Il primo, arrivato a 18 anni in Italia non è riuscito a stregare nemmeno uno fra Benitez, Leonardo, Ranieri e Strama e nonostante un talento cristallino (espresso però a intermittenza) è stato venduto per 10 milioni al Liverpool senz troppi rimpianti. Diversa la storia di Bianiany, campione del mondo con Benitez, autore del terzo goal nella finale contro il Mazembem, classica arma da contropiede, non era ritenuto da Inter ed eccolo partire a 23 anni per cercare fortuna alla Sampdoria prima e al Parma poi, per un introito di 7 milioni.

Sfiora addirittura i 35 milioni il duo d’attacco Balotelli-Destro. Forza fisica e imprevedibilità che ora non costringerebbero Moratti ad un salasso per comprarsi la metà di Belfodil. Nato e cresciuto nelle giovanilio dell’Inter, SuperMario viene scoperto da Mancini ma poi trova in Josè Mourinho un muro troppo grande da valicare. Finisce male, con quella maglia sbattuta a terra nella gloriosa semifinale vinta 3-1 contro il Barcellona. Arriva il Manchester City e con 28,5 milioni se lo porta via a soli 20 anni. Peccato che solo due anni più tardi, l’Inter se lo ritrova come avversario con la maglia rossonera.
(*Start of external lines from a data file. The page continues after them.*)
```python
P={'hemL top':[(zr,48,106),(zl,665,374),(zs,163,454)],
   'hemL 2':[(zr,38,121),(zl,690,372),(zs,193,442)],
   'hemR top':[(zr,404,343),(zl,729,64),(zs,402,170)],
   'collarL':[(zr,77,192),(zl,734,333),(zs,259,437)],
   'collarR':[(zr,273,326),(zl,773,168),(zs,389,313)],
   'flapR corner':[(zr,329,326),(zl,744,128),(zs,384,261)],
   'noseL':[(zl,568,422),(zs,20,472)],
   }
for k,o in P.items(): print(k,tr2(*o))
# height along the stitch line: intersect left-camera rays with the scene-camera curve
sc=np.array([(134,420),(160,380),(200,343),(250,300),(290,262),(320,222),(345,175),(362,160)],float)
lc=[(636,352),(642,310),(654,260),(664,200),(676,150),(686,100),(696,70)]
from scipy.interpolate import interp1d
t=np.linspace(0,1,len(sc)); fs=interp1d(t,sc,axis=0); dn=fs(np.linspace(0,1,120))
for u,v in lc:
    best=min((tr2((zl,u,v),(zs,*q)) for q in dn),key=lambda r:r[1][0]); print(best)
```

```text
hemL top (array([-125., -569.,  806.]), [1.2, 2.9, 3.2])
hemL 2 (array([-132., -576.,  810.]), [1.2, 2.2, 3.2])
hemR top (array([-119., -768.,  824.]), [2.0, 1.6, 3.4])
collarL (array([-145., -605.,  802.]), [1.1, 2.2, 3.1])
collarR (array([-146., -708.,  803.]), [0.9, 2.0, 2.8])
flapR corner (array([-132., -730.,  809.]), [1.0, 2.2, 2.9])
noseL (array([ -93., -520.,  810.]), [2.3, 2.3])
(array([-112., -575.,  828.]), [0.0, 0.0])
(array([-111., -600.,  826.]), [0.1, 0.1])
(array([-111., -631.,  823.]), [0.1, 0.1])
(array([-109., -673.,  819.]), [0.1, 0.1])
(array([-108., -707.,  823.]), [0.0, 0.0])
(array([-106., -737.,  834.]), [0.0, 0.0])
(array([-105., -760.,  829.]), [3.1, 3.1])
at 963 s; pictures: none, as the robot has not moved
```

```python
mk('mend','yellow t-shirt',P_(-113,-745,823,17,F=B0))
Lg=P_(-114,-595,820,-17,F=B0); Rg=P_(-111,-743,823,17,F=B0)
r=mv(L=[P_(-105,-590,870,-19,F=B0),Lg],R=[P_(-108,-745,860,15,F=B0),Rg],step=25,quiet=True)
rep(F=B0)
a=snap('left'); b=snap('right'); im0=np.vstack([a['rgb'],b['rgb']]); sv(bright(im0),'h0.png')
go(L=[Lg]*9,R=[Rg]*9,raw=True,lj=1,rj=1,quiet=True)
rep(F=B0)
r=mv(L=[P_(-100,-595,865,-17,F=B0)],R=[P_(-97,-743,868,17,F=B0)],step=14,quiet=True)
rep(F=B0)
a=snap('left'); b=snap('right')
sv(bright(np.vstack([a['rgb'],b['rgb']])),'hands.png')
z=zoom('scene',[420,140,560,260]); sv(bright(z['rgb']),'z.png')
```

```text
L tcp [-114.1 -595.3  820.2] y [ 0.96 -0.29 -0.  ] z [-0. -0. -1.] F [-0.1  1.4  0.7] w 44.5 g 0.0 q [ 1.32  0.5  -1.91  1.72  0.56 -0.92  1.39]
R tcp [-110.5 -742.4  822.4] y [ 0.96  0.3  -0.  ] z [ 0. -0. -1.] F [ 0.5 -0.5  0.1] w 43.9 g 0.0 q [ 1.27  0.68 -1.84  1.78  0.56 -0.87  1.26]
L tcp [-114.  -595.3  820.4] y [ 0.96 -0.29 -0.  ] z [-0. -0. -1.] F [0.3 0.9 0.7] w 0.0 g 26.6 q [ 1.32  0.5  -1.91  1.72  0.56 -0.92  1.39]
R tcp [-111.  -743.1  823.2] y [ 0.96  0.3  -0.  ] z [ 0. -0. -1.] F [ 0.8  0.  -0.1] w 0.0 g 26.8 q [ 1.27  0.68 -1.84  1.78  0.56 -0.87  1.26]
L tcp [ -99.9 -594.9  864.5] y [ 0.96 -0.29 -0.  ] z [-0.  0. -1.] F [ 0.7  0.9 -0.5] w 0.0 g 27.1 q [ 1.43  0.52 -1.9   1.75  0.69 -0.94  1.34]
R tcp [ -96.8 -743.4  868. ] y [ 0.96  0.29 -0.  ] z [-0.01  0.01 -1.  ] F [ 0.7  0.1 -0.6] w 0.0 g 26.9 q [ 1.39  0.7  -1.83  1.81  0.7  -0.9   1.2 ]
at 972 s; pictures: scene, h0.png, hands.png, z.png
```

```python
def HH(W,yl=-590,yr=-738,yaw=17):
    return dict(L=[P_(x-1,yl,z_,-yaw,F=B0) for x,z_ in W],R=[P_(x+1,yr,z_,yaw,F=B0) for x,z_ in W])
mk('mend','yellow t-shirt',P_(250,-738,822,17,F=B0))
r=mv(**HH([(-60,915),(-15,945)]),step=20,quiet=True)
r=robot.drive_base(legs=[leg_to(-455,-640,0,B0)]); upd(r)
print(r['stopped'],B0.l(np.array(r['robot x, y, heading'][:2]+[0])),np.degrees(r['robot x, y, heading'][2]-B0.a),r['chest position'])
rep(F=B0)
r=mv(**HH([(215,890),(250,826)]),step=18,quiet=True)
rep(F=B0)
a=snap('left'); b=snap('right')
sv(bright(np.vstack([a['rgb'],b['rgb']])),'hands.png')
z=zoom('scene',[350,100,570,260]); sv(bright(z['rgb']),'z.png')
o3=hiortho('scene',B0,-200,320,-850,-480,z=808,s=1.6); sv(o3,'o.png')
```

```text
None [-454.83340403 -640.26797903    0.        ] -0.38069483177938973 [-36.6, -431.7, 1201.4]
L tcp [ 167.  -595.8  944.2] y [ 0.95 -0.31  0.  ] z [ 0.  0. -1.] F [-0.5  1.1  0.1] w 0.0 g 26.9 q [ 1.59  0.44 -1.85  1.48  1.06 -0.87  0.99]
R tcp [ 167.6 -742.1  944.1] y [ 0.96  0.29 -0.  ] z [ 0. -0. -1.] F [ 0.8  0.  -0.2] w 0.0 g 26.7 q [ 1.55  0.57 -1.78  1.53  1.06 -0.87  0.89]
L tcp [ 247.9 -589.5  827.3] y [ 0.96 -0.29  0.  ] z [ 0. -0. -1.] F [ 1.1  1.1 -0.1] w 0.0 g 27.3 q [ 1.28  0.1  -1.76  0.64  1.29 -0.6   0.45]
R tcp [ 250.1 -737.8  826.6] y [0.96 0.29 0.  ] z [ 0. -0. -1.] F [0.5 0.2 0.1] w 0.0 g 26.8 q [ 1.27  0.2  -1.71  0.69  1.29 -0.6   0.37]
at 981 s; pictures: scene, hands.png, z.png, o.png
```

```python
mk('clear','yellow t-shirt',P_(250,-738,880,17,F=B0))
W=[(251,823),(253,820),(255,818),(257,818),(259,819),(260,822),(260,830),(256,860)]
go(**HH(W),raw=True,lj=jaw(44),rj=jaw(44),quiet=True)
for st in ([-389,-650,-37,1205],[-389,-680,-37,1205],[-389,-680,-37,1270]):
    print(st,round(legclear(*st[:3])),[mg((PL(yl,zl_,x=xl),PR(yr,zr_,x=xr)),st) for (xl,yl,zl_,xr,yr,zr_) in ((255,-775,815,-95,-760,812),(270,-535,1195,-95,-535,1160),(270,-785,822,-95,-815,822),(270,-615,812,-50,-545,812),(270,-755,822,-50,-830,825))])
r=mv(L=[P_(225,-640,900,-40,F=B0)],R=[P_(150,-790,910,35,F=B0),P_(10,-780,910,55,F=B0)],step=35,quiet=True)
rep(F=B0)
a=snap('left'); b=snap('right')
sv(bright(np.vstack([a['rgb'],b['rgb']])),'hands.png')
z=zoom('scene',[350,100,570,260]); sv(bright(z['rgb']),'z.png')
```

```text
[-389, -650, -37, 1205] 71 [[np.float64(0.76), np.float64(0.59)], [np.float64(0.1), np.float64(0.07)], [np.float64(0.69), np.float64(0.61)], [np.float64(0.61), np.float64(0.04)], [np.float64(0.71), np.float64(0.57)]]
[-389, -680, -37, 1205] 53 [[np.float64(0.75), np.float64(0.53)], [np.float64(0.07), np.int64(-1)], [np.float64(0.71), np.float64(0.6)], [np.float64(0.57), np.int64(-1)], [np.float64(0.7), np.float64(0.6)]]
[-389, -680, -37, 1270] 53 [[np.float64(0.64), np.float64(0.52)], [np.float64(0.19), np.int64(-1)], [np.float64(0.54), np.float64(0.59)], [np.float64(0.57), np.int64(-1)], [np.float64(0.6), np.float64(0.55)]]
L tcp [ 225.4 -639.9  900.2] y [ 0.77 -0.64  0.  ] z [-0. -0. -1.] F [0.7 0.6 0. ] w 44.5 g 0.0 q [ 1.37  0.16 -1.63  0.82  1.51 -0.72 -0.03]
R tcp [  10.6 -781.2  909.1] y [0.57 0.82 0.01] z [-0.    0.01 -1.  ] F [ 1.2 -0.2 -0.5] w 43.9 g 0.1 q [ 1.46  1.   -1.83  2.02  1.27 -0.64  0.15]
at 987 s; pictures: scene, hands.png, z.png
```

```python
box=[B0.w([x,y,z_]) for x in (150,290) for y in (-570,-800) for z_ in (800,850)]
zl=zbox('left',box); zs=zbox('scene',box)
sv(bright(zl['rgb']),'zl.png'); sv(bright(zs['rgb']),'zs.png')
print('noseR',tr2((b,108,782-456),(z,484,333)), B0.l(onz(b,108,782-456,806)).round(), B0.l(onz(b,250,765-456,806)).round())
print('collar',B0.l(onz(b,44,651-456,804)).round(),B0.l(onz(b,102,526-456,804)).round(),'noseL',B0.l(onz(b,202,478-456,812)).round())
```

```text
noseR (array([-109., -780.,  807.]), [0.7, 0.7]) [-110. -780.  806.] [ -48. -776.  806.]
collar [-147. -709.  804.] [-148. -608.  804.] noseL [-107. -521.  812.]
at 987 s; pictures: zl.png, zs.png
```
Nemmeno un minuto in prima squadra invece per Mattia Destro, lasciato a 19 anni al Genoa per 6,5 milioni. Per lui non c’era spazio nemmeno come vice Milito, e dopo l’exploit di Siena eccolo apparire a Roma dove nella prima stagione, fra alti e bassi chiude con 21 presenze e 6 reti in campionato.

Un undici verosimile a cui manca un portiere che però rischia tristemente di essere inserito presto nella lista. Stiamo parlando di Francesco Bardi, 20 anni, anch’egli argento in Israele ma anch’egli a rischio, dopo le esperienze più che positive a Novara e Livorno. Ma non c’è solo Bardi nella lista dei giovani dell’Inter dal destino poco chiaro: ci sono i difensori Bianchetti, Biraghi e Mbaye ma anche i centrocampisti Duncan e Obi e quel Samuele Longo che potenzialmente potrebbe essere un ‘craque’. La ‘meglio gioventù’ è ancora a disposizione… Basta saper osare.